К несчастью для Абрахама, он и его жена являлись прихожанами церкви, которая придерживалась твердой позиции относительно святости жизни. Духовный пастырь Абрахама, присутствовавший в отделении интенсивной терапии, заявил, что Абрахам должен жить дальше в соответствии с «Божьей волей». Может, пациент и знал, чего хочет, однако у высших сил, по словам духовного лица, другие планы. Окончательное решение в таких случаях принимается ближайшим родственником. Я в некотором замешательстве услышал, как жена Абрахама заявила, что, несмотря на договор с супругом, не позволит отнять у него жизнь.

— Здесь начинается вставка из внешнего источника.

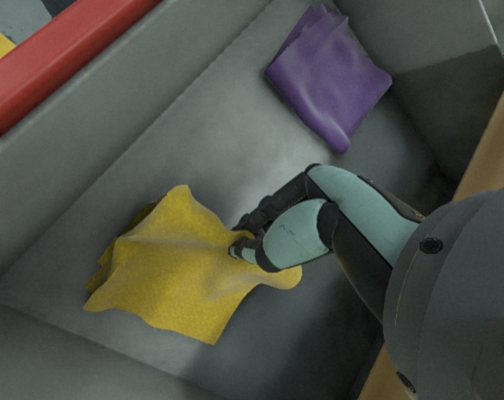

– Я уже потеряла мужа, – произнесла она. – И если пойду против воли духовного наставника, то лишусь и церкви.
* * *
Сложные обстоятельства требуют сложных решений. Говоря о жизни, смерти и серой зоне, необходимо помнить, что все поступки влекут за собой этические и нравственные последствия. В каждом случае обстоятельства уникальны. Например, разногласия между мужем Терри Шайво и ее родителями подпитывали спектакль национального масштаба. На основе тех событий был разработан целый комплекс правил о том, как похожие дела будут впредь рассматриваться в Соединенных Штатах. И вот в Канаде появилось свое «дело Шайво» – все закрутилось вокруг Абрахама. Только при совершенно иных обстоятельствах: «Божье слово» против жены пациента. На кону были ее будущее и поддержка церкви.

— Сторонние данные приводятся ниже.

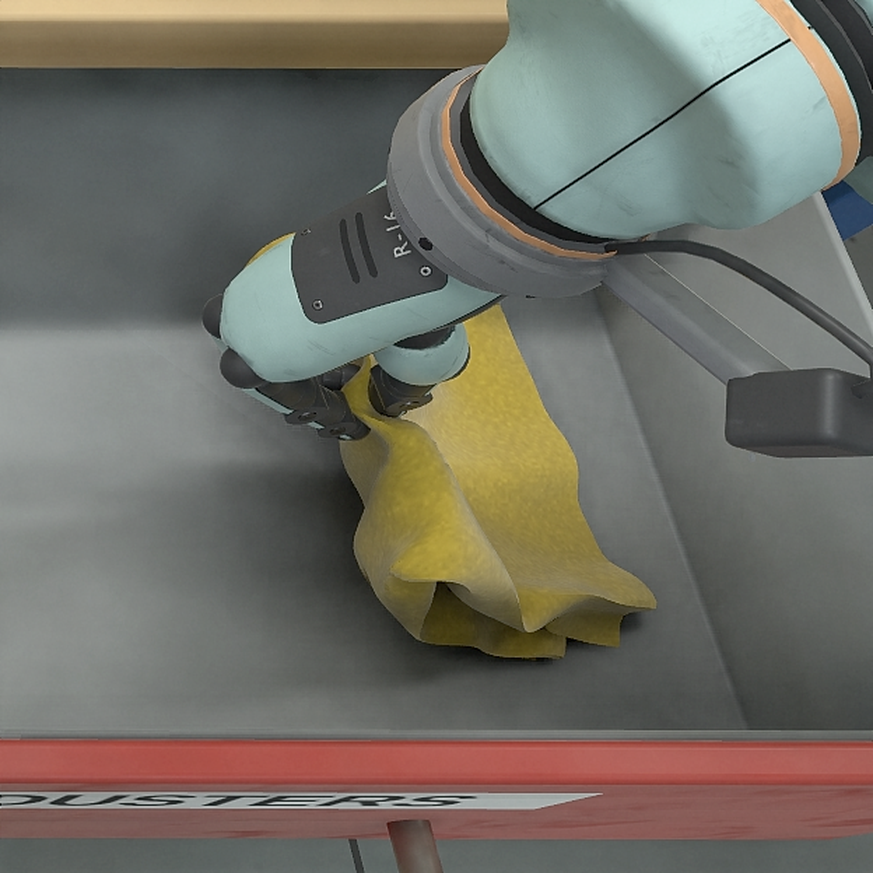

Оба этих дела вызывают у меня как минимум беспокойство. Поскольку я не верю в высшие силы, то и принятие решения на основе «слова Божия» кажется мне нерациональным. С таким же успехом можно бросить игральные кости и посмотреть, что выпадет. В глубине души я понимал жену Абрахама. Если «церковь» заменить на «близкие друзья», многое станет понятнее, особенно если забыть о сложных религиозных убеждениях. Если она позволит убить мужа, в результате чего от нее отрекутся ближайшие друзья, то женщина, оставшись вдовой, потеряет возможную помощь и поддержку. В отличие от случая Терри Шайво, желания Абрахама были ясно изложены – он не хотел жить в вегетативном состоянии. На мой взгляд, именно желания пациента должны превалировать над всем остальным, включая предпочтения ближайших родственников.
Однако в каждом случае находятся свои детали. Недавно мне пришлось участвовать в судебном процессе по делу пятидесятишестилетнего канадца. Пациент, назовем его Кит, его жена и трое детей в сентябре 2005 года попали в автокатастрофу. Киту тогда было сорок девять лет. Старший сын погиб на месте. Кит получил глубокую и необратимую травму мозга. Жена и двое младших детей пострадали, но значительно легче. Киту поставили диагноз «вегетативное состояние», и к 2012 году его жена почувствовала – пришло время проститься с мужем навсегда. Она поручила лечащим врачам Кита удалить из его тела трубки для кормления и подачи жидкости, что в течение нескольких дней привело бы к его смерти. Брат и сестра Кита решительно выступили против этого шага и обратились в местный суд, чтобы помешать жене осуществить ее намерение. Они просили также лишить ее права принимать решения о жизни и смерти их брата и передать это право им.